"Mandatory isn't part of that because we do need to listen to people's own personal desires."
Jessica Manning, 25, is petitioning the Government to make organ donation mandatory due to the low number of donors.
Manning has been has been told she will die within two years if she does not have a double organ transplant.
She was born with six heart conditions - a double inlet left ventricle, hypoplastic right ventricle, atrial septal defect, ventricular septal defect, transposition of the great arteries and leaky valves - and in 2016 discovered she had severe liver disease as a side effect of one of her many heart surgeries.
"Even if the law doesn't change it, it will get people talking about it.
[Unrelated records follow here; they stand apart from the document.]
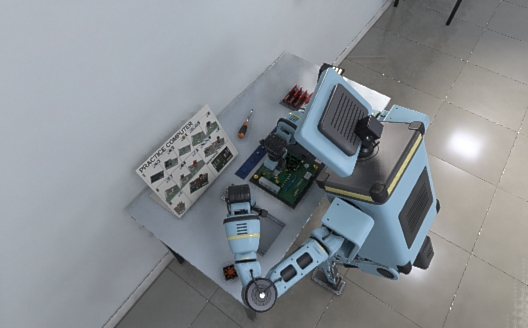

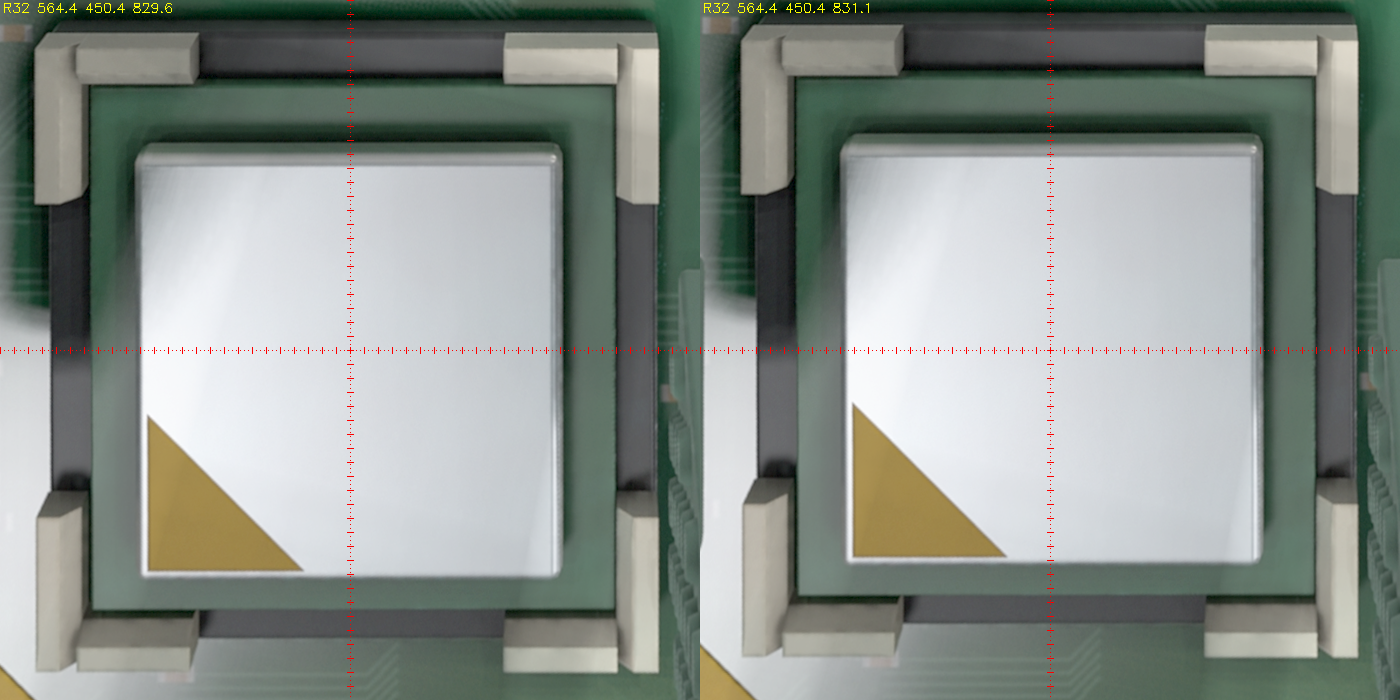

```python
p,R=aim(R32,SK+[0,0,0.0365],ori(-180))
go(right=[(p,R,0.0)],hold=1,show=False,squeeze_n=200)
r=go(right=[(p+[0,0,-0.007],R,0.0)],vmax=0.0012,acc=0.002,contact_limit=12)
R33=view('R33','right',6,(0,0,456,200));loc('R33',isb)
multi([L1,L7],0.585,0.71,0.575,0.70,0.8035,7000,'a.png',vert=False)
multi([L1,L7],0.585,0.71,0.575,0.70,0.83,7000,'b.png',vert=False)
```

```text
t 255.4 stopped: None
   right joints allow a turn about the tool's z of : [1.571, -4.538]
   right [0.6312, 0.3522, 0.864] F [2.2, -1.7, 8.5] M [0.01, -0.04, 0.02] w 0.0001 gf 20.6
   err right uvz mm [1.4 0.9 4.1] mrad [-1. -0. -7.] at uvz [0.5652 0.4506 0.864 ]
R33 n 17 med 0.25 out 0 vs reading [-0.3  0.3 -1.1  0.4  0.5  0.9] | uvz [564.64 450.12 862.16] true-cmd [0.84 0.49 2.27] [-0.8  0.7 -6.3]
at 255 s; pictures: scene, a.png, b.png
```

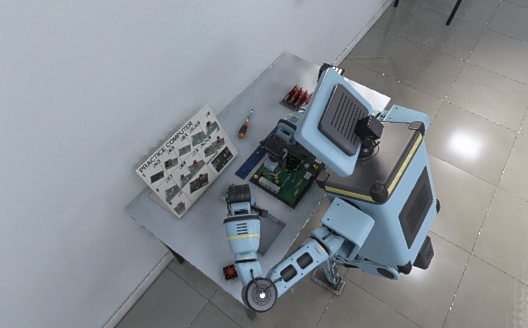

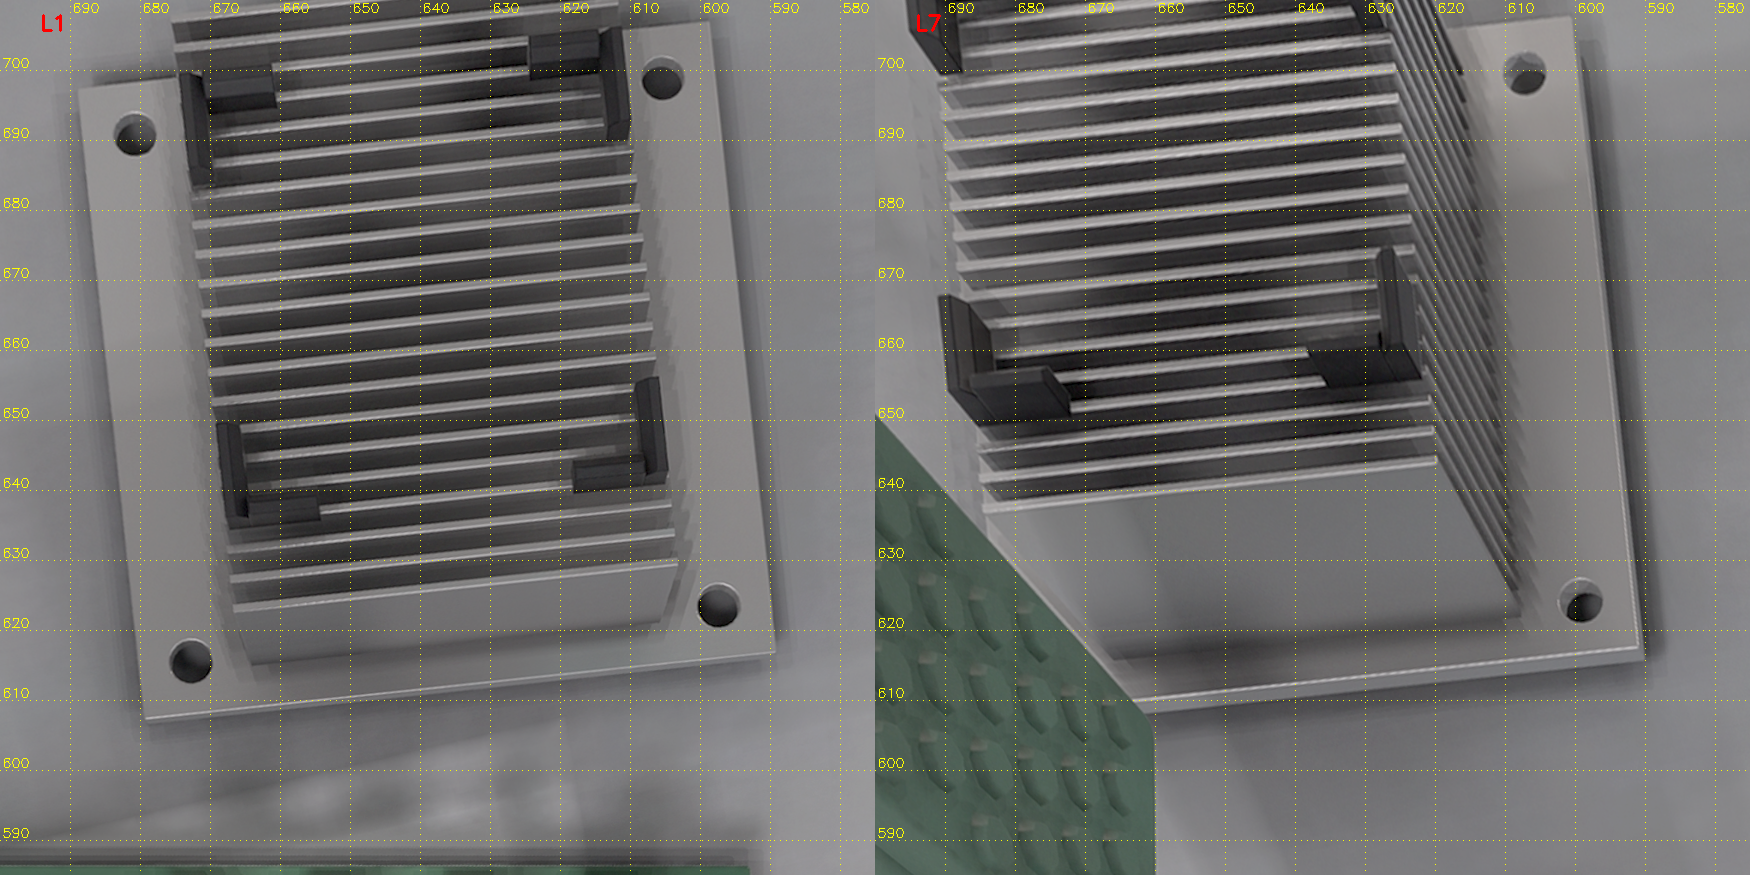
Not a lot of people do talk about becoming donors and stuff unless it's on the licence and what not. So as long as it got the conversation started I was happy," Manning told the Herald.
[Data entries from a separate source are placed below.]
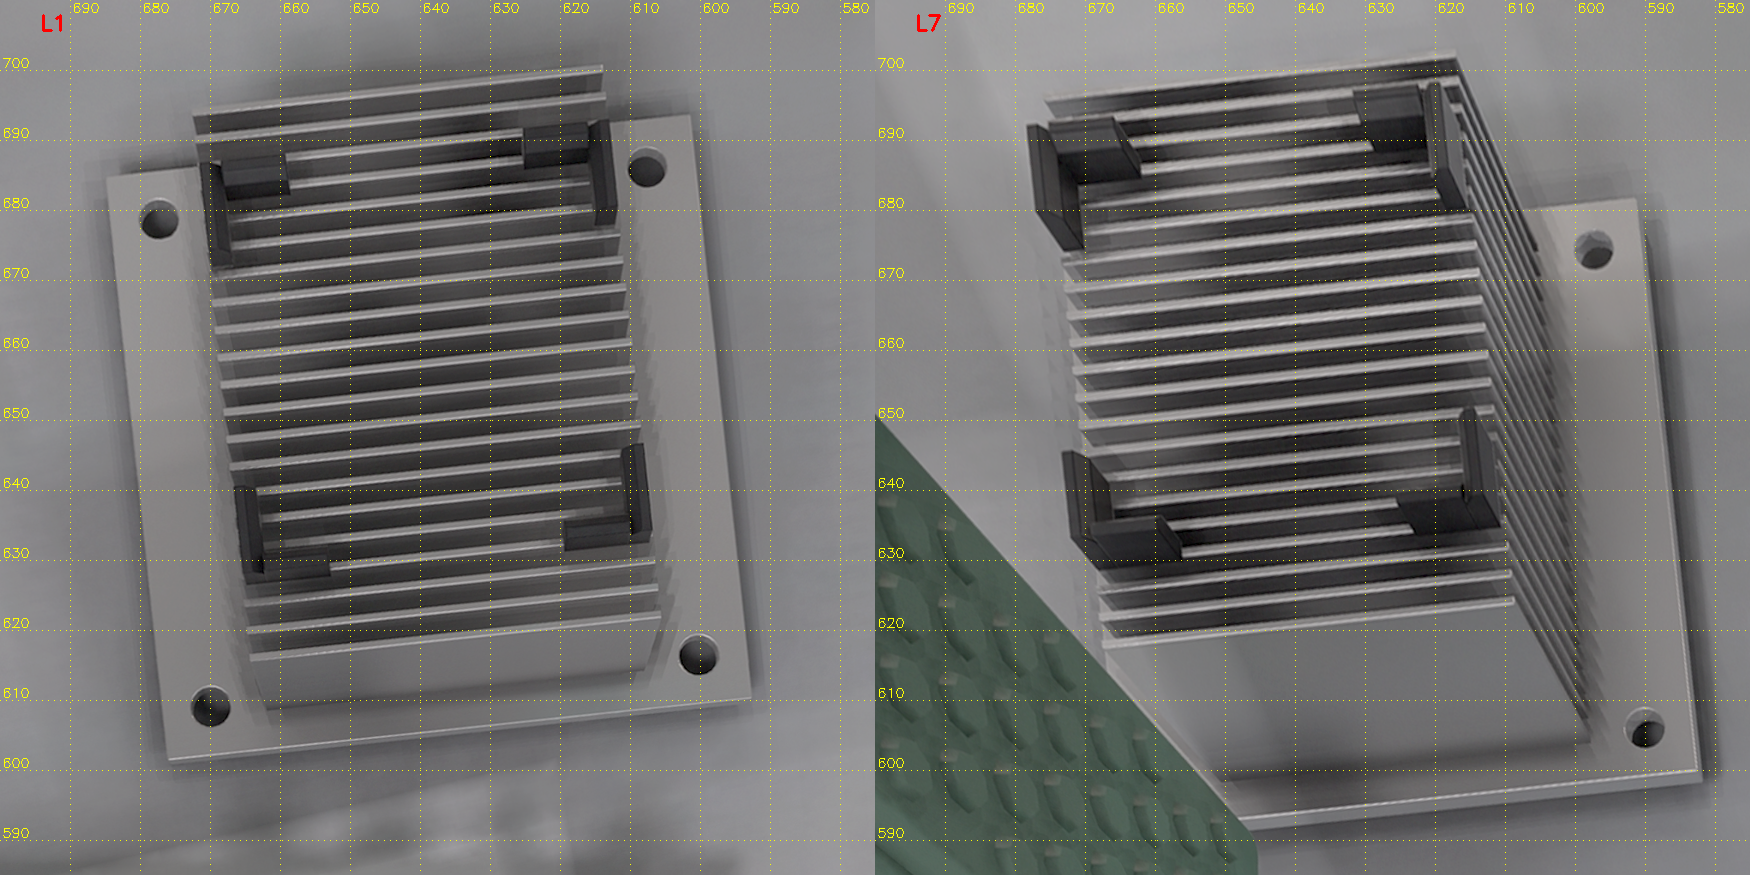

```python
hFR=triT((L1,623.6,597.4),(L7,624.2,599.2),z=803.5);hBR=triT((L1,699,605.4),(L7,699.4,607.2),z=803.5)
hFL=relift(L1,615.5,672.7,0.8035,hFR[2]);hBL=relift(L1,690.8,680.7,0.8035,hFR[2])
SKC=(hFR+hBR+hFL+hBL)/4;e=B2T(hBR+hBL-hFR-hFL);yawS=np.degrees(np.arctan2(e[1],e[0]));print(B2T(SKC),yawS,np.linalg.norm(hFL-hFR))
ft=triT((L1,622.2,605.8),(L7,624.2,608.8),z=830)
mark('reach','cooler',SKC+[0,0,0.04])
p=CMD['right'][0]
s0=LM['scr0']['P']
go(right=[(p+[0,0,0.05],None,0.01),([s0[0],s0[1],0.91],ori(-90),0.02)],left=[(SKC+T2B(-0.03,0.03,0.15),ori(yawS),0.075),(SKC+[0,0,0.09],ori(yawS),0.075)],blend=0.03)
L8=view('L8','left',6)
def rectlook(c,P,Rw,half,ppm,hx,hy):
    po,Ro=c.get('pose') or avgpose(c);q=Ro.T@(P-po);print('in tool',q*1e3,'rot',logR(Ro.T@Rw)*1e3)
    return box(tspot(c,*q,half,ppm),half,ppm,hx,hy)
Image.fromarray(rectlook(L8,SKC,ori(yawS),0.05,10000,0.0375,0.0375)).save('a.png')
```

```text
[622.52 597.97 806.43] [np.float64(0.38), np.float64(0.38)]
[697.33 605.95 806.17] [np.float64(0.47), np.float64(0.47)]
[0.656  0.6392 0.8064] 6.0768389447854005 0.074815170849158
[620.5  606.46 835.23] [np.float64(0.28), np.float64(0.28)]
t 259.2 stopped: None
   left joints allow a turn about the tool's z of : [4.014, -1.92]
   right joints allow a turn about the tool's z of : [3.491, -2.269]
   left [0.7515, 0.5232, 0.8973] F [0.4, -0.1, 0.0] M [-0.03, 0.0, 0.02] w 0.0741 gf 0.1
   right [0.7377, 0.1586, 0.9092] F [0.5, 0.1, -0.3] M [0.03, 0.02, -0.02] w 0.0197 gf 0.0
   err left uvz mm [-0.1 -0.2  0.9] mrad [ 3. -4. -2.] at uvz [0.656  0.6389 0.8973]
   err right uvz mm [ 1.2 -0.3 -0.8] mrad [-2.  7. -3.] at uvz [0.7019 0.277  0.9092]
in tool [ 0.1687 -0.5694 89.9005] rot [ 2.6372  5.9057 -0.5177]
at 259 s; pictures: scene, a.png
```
In New Zealand, even if someone indicates on their drivers' licence they want to be a donor, their family can override the decision.
Manning is pushing for a model which means people would be presumed to be donors unless they opted out. But even if that did not go ahead, Manning urged the Government to invest in more education about being organ donation.
Even though the number of people donating organs in New Zealand had doubled over the last five years, Organ Donation NZ said more were still needed.
On average there were 550 people waiting for an organ transplant at any one time and the largest and longest wait list was for kidneys.
Health Minister David Clark said premium consent was not a model he would be pushing and instead supported the Deceased Organ Donation and Transplantation National strategy that focused on the wishes of the donor's family.
"Even if an individual makes it clear before their death that they wish to donate their organs, in New Zealand that person's family/whānau have the absolute right to decline donation of their deceased loved one's organs, and their decision must be respected," he said.
Clark said there had been an increase in organ donation in recent years in New Zealand supported by a range of new initiatives and he planned to announce more progress later this year.
Organ Donation New Zealand medical specialist James Judson said presumed consent would not be the "quick fix" to New Zealand's perceived organ shortage and instead he believed the key was better education.
"Further increases in deceased organ donation in NZ will require further work with ICU staff and their hospitals, work that ODNZ is already doing within its current resources."
Judson also encouraged New Zealanders to discuss whether they wanted to be donors and what organs or tissues they would donate.